On July 3, Benicorp President Kevin Hart sent a memo to insurance agents, saying Benicorp would halt sales of new policies until it fixed computer systems that were hampering the processing of claims.
Even by that time, some insurance brokers were working to move clients to new carriers. But that’s easier said than done.
UnitedHealthcare made it easier by guaranteeing coverage-even if a small employer had relatively sick people covered under its plan. UnitedHealthcare did not guarantee the same price as Benicorp had been offering. But it still had to be competitive, said Dan Krajnovich, the company’s CEO for Indiana and Kentucky.
“We were effectively competing in the marketplace with everybody else for this business,” Krajnovich said.
More than half of Benicorp’s employer groups chose to take UnitedHealthcare’s offer.
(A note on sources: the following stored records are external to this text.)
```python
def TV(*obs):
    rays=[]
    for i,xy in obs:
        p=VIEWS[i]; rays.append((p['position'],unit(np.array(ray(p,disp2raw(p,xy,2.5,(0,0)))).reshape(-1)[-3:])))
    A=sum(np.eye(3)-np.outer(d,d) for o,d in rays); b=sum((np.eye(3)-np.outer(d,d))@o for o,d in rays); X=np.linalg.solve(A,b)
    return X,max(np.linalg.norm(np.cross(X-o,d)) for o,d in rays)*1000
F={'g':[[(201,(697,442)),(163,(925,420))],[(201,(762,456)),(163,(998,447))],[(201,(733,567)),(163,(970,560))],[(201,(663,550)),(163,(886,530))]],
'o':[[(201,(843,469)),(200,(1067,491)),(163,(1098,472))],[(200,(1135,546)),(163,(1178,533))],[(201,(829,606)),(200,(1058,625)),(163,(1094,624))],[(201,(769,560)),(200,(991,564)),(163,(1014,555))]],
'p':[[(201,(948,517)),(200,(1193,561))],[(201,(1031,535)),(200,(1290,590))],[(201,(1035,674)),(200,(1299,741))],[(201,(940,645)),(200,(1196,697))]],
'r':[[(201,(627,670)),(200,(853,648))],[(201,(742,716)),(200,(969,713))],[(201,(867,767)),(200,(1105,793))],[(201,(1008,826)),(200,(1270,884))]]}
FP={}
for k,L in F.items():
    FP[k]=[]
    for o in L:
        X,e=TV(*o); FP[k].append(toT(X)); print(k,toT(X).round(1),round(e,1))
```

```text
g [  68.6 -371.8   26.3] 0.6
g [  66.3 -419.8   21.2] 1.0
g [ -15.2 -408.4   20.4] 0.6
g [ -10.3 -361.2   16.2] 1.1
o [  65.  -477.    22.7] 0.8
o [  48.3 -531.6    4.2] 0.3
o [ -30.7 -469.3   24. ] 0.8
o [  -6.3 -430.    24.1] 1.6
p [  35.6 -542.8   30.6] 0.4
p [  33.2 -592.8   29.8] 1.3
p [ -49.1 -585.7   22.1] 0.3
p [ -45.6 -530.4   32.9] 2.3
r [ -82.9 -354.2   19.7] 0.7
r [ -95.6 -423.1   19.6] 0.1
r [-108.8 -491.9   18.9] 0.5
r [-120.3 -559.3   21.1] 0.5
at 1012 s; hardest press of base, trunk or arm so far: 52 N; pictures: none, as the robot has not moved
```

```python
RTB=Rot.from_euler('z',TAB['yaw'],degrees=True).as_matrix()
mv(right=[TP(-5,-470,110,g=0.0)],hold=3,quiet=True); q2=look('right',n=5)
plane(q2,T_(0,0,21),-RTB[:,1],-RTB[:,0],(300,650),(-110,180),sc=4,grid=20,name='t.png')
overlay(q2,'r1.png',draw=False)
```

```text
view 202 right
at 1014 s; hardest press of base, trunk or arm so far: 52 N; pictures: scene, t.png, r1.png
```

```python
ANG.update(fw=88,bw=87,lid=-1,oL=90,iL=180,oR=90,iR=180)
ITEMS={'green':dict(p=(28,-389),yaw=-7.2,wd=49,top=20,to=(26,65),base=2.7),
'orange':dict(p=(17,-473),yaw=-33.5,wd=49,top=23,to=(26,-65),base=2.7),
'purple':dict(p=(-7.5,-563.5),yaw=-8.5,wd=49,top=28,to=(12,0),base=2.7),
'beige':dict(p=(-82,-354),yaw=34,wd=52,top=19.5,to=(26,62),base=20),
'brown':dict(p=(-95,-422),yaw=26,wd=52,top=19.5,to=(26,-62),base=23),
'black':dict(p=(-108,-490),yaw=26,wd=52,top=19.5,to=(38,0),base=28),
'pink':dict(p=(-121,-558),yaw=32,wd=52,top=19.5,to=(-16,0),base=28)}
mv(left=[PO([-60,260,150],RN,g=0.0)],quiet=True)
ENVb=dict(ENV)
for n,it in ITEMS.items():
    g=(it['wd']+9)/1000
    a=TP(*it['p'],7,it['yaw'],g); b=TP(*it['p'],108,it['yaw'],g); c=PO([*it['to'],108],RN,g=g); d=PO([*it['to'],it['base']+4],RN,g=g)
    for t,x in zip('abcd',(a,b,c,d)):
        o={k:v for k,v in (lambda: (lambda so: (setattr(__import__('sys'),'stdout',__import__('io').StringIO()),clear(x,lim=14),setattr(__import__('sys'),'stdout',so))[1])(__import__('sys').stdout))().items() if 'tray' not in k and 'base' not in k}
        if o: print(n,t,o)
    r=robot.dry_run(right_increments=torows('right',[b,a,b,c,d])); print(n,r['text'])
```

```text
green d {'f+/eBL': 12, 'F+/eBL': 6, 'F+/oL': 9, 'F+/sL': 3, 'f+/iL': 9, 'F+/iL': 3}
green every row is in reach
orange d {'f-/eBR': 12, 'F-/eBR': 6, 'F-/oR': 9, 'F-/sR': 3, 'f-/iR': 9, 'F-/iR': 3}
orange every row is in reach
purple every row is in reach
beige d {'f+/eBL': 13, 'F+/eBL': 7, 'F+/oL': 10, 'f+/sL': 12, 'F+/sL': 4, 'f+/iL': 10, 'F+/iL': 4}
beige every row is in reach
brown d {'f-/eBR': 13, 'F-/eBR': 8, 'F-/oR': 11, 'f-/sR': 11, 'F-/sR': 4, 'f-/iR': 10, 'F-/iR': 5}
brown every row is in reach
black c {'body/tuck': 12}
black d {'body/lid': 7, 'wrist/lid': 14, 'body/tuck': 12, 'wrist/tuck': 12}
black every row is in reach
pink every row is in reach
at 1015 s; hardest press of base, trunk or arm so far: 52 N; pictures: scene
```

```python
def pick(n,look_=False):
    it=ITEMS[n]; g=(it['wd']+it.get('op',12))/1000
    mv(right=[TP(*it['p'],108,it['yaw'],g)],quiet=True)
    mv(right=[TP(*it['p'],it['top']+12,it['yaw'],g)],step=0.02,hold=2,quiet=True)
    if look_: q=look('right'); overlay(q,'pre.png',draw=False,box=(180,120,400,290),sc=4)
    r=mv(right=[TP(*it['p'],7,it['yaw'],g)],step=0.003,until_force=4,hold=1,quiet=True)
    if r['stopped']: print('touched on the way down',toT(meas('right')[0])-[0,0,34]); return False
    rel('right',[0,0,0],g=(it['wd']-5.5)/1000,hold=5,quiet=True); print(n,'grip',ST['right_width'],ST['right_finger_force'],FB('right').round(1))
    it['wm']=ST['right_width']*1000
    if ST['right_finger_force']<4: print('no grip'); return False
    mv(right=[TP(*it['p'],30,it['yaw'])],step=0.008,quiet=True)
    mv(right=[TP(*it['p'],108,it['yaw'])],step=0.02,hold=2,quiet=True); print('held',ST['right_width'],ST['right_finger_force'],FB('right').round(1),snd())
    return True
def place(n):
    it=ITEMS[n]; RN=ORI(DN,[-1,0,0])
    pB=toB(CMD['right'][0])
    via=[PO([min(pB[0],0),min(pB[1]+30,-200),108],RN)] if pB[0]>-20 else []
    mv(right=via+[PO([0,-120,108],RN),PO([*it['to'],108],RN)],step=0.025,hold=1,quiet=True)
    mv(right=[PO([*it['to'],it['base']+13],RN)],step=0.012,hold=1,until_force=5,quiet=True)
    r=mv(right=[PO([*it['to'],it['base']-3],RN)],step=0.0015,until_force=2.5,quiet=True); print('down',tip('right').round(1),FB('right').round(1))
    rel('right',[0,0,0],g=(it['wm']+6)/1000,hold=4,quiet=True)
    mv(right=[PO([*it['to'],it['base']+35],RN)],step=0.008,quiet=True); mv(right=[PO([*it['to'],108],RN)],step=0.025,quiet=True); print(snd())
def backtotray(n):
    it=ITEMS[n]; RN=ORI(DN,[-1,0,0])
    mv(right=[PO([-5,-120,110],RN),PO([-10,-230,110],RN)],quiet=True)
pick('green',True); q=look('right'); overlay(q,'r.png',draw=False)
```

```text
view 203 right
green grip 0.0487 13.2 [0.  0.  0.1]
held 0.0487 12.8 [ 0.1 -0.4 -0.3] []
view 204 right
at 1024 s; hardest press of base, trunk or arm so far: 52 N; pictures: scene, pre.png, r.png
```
Together, they added more than 27,000 people nationally to the company’s customer rolls.
“We looked at the situation as one where, if we could bring the majority of the business onto UnitedHealthcare’s paper, then we stood a better risk of spreading that risk out,” Krajnovich said.
Two other insurers-Indianapolis-based Anthem Blue Cross and Blue Shield and New York-based Assurant-also offered to take on Benicorp customers, Atterholt said. But UnitedHealthcare was the only one that had operations in all the states in which Benicorp had customers.
When UnitedHealthcare was named as the “white knight,” said Roggensack, the chairman of Nevada’s guarantee association, it ended many of his fears.
“As soon as UnitedHealthcare stepped in and took over the policyholders, then I felt it was going to be fairly quick,” he said.